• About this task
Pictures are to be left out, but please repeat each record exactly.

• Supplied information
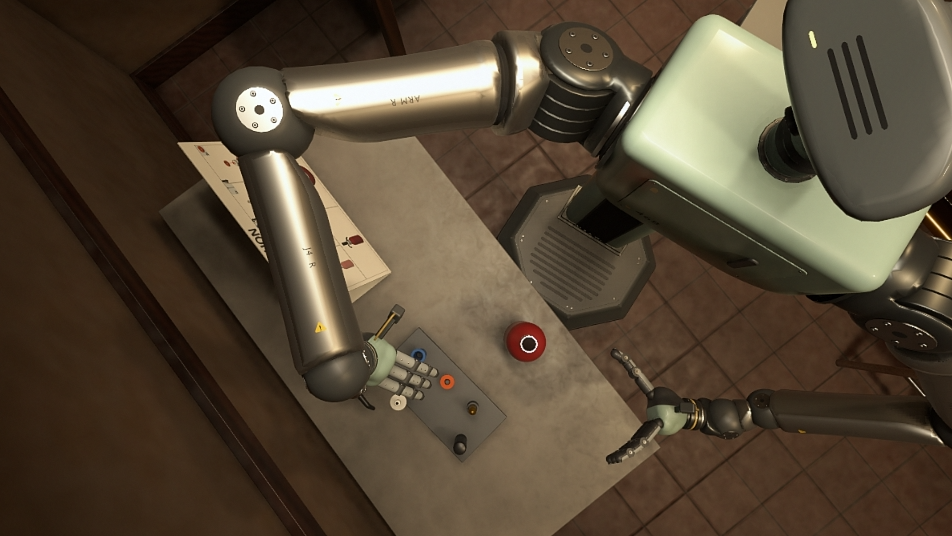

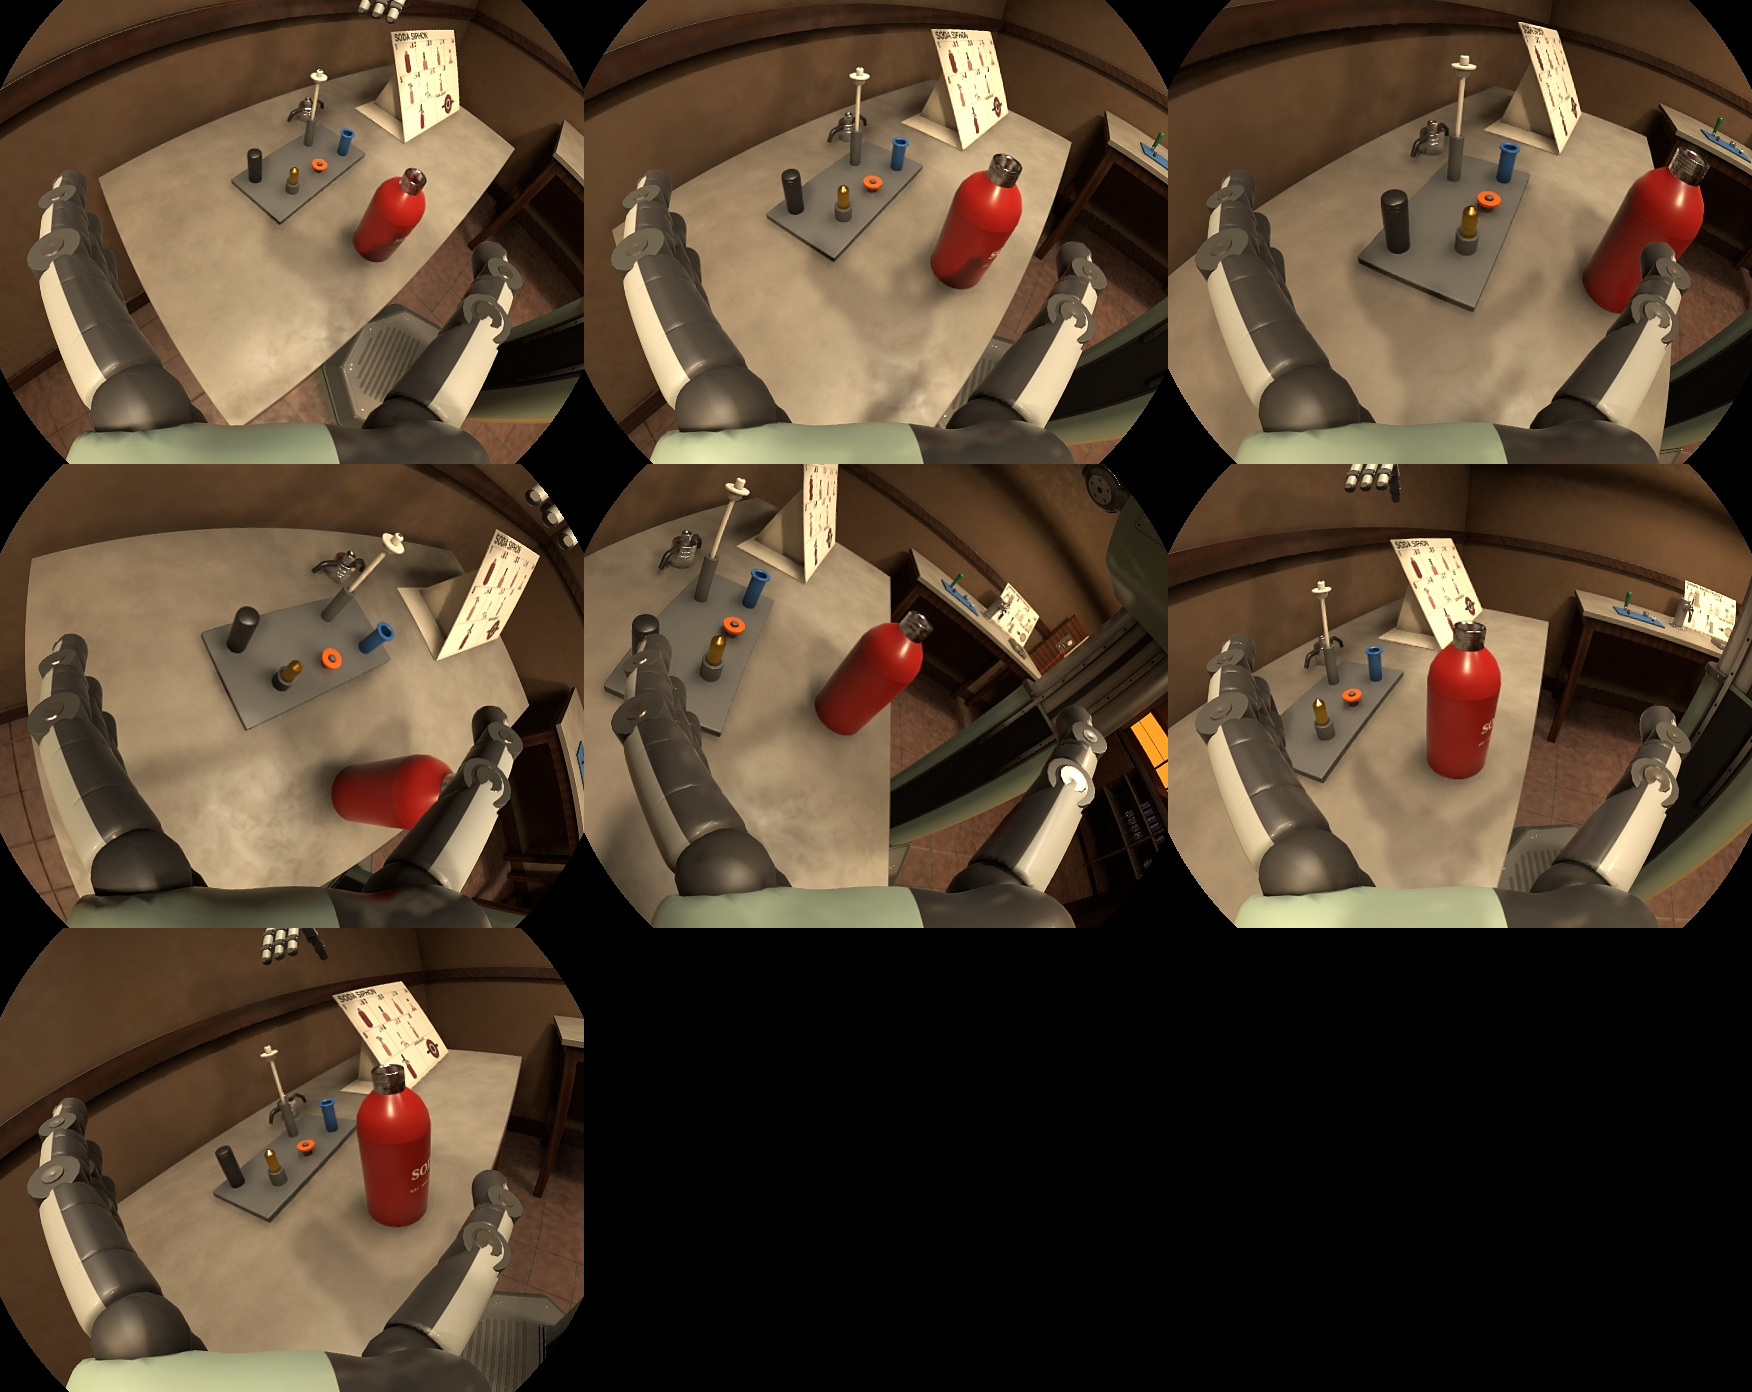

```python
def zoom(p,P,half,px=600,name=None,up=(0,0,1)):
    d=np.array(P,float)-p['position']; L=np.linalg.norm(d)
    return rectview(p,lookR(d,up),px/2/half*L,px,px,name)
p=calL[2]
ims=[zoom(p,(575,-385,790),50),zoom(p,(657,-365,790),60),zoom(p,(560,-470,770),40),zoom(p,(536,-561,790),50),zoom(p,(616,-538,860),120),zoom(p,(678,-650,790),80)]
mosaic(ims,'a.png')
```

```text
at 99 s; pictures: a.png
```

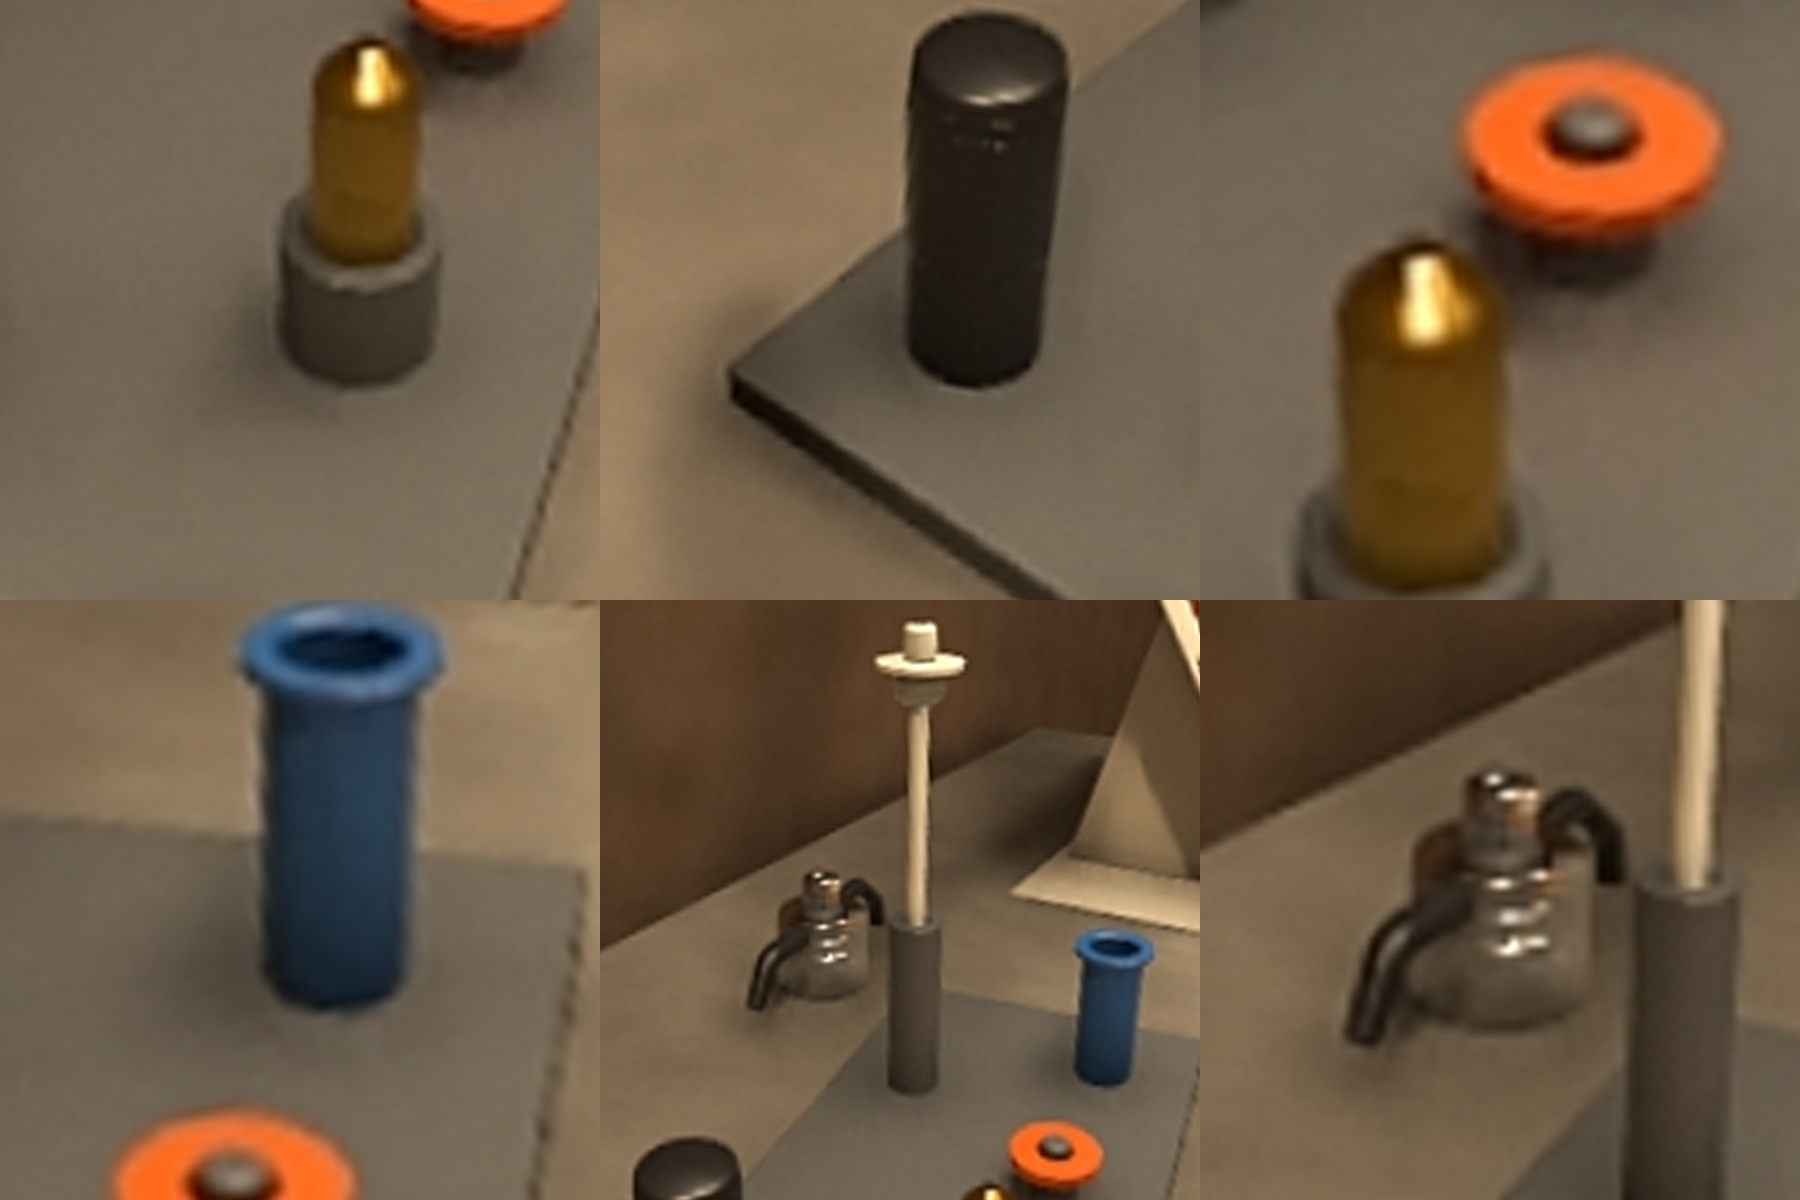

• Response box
```python
def zoom(p,P,half,px=600,name=None,up=(0,0,1)):
    d=np.array(P,float)-p['position']; L=np.linalg.norm(d)
    return rectview(p,lookR(d,up),px/2/half*L,px,px,name)
p=calL[2]
ims=[zoom(p,(575,-385,790),50),zoom(p,(657,-365,790),60),zoom(p,(560,-470,770),40),zoom(p,(536,-561,790),50),zoom(p,(616,-538,860),120),zoom(p,(678,-650,790),80)]
mosaic(ims,'a.png')
```

```text
at 99 s; pictures: a.png
```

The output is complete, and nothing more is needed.